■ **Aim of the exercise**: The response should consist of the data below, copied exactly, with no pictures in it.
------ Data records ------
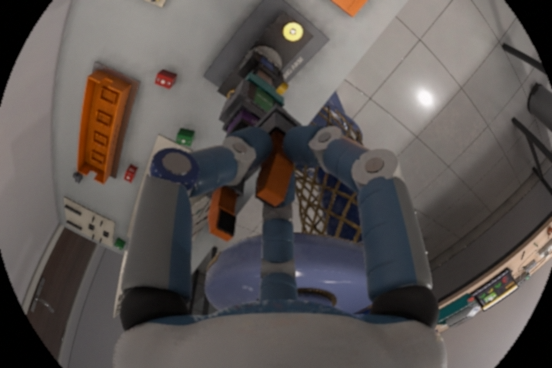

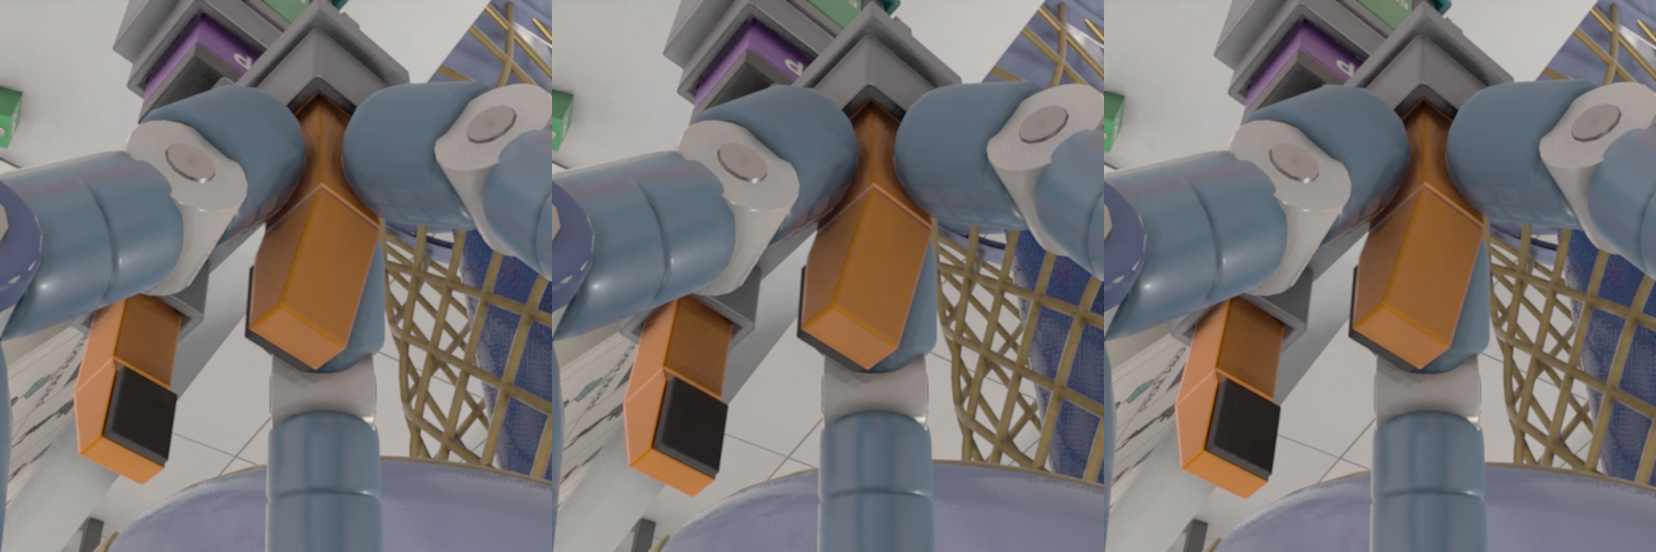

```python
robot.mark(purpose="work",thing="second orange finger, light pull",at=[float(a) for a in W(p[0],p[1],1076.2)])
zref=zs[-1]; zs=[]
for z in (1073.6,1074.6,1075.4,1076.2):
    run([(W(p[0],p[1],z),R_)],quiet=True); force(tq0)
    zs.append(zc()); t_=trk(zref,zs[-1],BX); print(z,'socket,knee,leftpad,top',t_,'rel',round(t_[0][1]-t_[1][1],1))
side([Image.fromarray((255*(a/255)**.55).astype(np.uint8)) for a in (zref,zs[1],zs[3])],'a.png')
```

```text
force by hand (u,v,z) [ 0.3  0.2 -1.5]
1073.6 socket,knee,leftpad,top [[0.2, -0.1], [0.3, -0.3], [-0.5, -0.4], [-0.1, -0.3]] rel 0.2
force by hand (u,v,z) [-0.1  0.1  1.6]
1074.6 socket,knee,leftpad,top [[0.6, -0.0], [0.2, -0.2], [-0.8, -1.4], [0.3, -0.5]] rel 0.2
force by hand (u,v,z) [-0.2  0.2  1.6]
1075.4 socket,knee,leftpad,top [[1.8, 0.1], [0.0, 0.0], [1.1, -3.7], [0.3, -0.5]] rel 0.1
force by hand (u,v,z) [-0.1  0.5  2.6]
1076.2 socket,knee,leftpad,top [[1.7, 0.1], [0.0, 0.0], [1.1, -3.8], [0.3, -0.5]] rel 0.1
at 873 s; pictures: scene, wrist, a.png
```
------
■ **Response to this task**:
```python
robot.mark(purpose="work",thing="second orange finger, light pull",at=[float(a) for a in W(p[0],p[1],1076.2)])
zref=zs[-1]; zs=[]
for z in (1073.6,1074.6,1075.4,1076.2):
    run([(W(p[0],p[1],z),R_)],quiet=True); force(tq0)
    zs.append(zc()); t_=trk(zref,zs[-1],BX); print(z,'socket,knee,leftpad,top',t_,'rel',round(t_[0][1]-t_[1][1],1))
side([Image.fromarray((255*(a/255)**.55).astype(np.uint8)) for a in (zref,zs[1],zs[3])],'a.png')
```

```text
force by hand (u,v,z) [ 0.3  0.2 -1.5]
1073.6 socket,knee,leftpad,top [[0.2, -0.1], [0.3, -0.3], [-0.5, -0.4], [-0.1, -0.3]] rel 0.2
force by hand (u,v,z) [-0.1  0.1  1.6]
1074.6 socket,knee,leftpad,top [[0.6, -0.0], [0.2, -0.2], [-0.8, -1.4], [0.3, -0.5]] rel 0.2
force by hand (u,v,z) [-0.2  0.2  1.6]
1075.4 socket,knee,leftpad,top [[1.8, 0.1], [0.0, 0.0], [1.1, -3.7], [0.3, -0.5]] rel 0.1
force by hand (u,v,z) [-0.1  0.5  2.6]
1076.2 socket,knee,leftpad,top [[1.7, 0.1], [0.0, 0.0], [1.1, -3.8], [0.3, -0.5]] rel 0.1
at 873 s; pictures: scene, wrist, a.png
```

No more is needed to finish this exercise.